Ongoing resistance to granting pharmacists medicine shortages powers unnecessarily politicises an issue that should be about patients, legal expert David Reissner argues

The last time I wrote about the serious shortage protocol (SSP), Mr Justice Supperstone had just refused to give not-for-profit organisation the Good Law Project permission to challenge their lawfulness. The Good Law Project is nothing if not persistent: they then asked an appeal judge, Lord Justice Hickinbottom, to give them permission to appeal to the Court of Appeal.

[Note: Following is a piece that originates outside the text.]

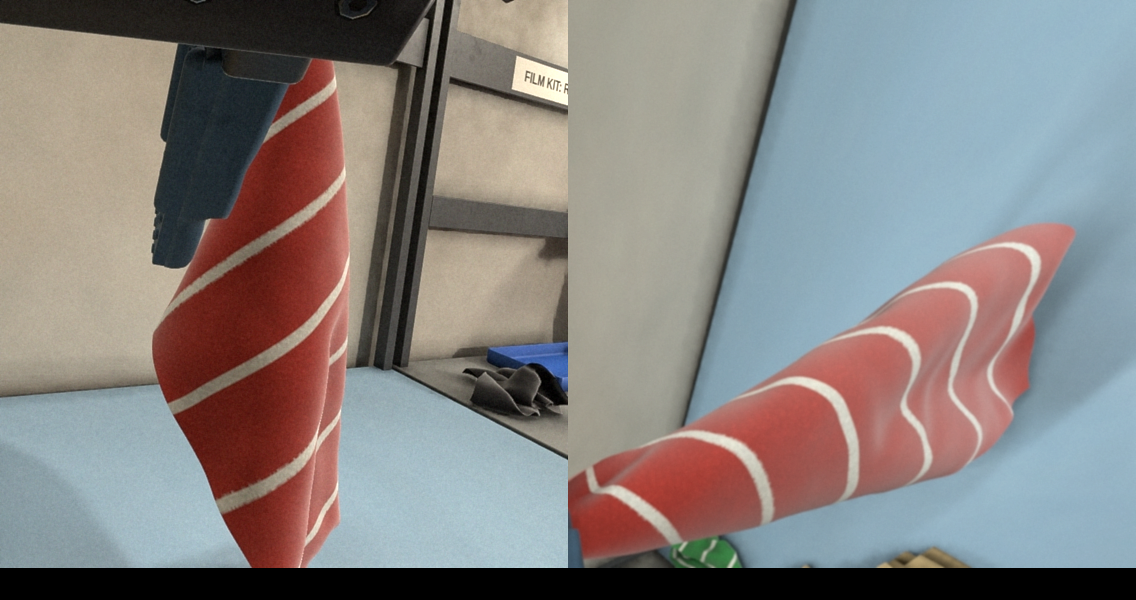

Lord Justice Hickinbottom said he found Mr Justice Supperstone’s judgment “quite compelling”, but was persuaded that the Good Law Project should have the opportunity at a hearing to argue that the secretary of state had no power to make the SSP regulations.

Because the Good Law Project claims a SSP is more likely to be issued while a no-deal Brexit is possible, Lord Justice Hickinbottom directed an early hearing and this will take place on May 10.

Under the NHS Act, the secretary of state has a legal duty to make regulations to ensure that patients receive adequate prescribed medicines. The Good Law Project is an anti-Brexit organisation, but whatever your views on Brexit, surely medicines should be about patients, not politics?

The politicisation of potential future shortages was exacerbated by significant and ill-informed opposition in parliament to the SSP regulations. SSPs were introduced to save GPs having to spend time dealing with patients who were sent back to ask for a new prescription because the item originally prescribed was not available. SSPs weren’t introduced to give pharmacists the freedom to choose an alternative drug.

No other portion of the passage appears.